Deve estar com uma jaqueta laranja escrito nas costas: Assistente de Palco.
Todos os elencos: deus
tupã, Índio Apiá, Índia Caboré, 12 ou mais índios (as) da tribo dos Tefés, equipe
Aranha Negra (Carlos Ramalho, Valcyzinho de Moraes, o cachorro pastor alemão e
o Mairon Barbosa).
Figurino do Elenco:
Índia Caboré: Tem Koká exuberante. Cunhã Poranga que no ato final, da cintura para
cima fica caracterizada de castanheira. Pode usar toda a criatividade para
produzir a Caboré como castanheira;
Índio Apiá: Bem produzido e com um koká de liderança. Ele
é o jovem índio mais bonito dos Tupebas;
Deus tupã: Fica por trás da cortina ou numa sala
reservada falando em voz suave e mansa. Seu figurino é de livre escolha. Na
despedida ele se apresenta ao público com o nome escrito no peito: deus tupã.

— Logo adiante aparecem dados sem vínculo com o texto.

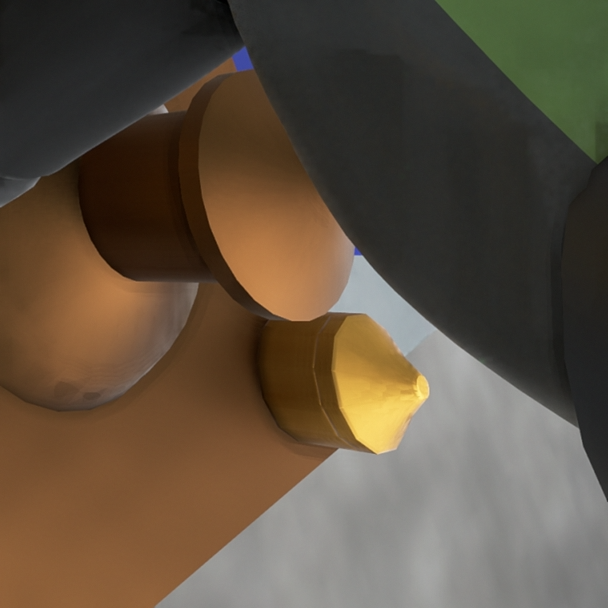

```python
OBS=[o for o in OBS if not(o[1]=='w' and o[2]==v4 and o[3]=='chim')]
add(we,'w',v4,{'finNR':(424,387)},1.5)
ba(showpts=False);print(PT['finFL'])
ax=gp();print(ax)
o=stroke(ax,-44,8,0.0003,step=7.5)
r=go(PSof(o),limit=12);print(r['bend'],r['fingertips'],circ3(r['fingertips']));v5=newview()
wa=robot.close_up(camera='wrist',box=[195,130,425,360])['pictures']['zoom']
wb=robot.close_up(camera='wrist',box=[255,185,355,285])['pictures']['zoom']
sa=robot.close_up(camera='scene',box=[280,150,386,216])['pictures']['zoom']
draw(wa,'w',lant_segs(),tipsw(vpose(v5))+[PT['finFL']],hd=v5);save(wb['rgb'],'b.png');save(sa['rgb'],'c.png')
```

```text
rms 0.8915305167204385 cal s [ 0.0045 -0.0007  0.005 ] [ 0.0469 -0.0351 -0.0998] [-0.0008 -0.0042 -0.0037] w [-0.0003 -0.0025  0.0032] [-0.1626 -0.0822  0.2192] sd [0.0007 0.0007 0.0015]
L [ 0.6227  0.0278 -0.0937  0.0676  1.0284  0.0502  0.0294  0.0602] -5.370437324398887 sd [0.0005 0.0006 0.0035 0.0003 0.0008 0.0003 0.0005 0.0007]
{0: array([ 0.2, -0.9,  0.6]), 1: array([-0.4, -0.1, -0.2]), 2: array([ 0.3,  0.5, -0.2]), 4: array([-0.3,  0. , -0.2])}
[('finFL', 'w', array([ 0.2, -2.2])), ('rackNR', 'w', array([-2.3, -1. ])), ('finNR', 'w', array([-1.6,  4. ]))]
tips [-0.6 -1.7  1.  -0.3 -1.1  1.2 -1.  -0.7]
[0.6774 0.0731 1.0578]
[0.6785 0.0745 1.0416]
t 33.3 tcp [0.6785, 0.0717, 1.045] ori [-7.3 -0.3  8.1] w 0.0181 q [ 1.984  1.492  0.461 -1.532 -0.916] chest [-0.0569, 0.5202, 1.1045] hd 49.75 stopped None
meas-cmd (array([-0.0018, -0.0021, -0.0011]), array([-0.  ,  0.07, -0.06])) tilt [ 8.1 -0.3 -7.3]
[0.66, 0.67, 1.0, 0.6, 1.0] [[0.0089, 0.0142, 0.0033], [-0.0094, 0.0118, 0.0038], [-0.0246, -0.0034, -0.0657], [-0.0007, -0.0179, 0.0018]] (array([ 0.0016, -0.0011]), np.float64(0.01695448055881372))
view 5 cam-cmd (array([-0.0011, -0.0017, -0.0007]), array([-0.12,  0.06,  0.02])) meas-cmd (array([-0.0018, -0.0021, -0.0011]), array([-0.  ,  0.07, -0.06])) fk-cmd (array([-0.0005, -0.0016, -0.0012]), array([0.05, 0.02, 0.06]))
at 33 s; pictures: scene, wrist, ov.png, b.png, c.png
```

Tribo dos Tefés: Composta de uns 12 ou mais índios
(as) caracterizados.
Figurino da equipe Aranha Negra:
Carlos Ramalho: caracterizado na figura de um
homem bem barrigudo com cara de mau, porém, prestativo e de bom coração. Deve
se apresentar com uma tira de pano amarrada na cabeça, blusa jaqueta (qualquer
cor) com o nome escrito nas costas: Carlos
Ramalho. Usa uma bermuda, calçado de bota sete léguas, empunhando um facão.
Ele é o chefe.
Valcy de Moraes: Menino magro. Apresenta-se de
boné, vestido com uma camiseta branca escrita na frente: Valcyzinho. Está de bermuda azul, tênis e mochila nas
costas. Anda com o cachorro pastor alemão.
Mairon Barbosa: Empresário que se apresenta de traje
social. Está identificado com o nome nas costas: Mairon Barbosa. Segura um simulacro de espingarda.
Cachorro pastor alemão: Pode ser uma pessoa
caracterizada de cão ou um cachorro animal que vai puxado na coleira pelo
Valcyzinho. Vale a criatividade para produzir o pastor alemão. É bom
identificar o pastor alemão com uma jaqueta com seu nome nas costas.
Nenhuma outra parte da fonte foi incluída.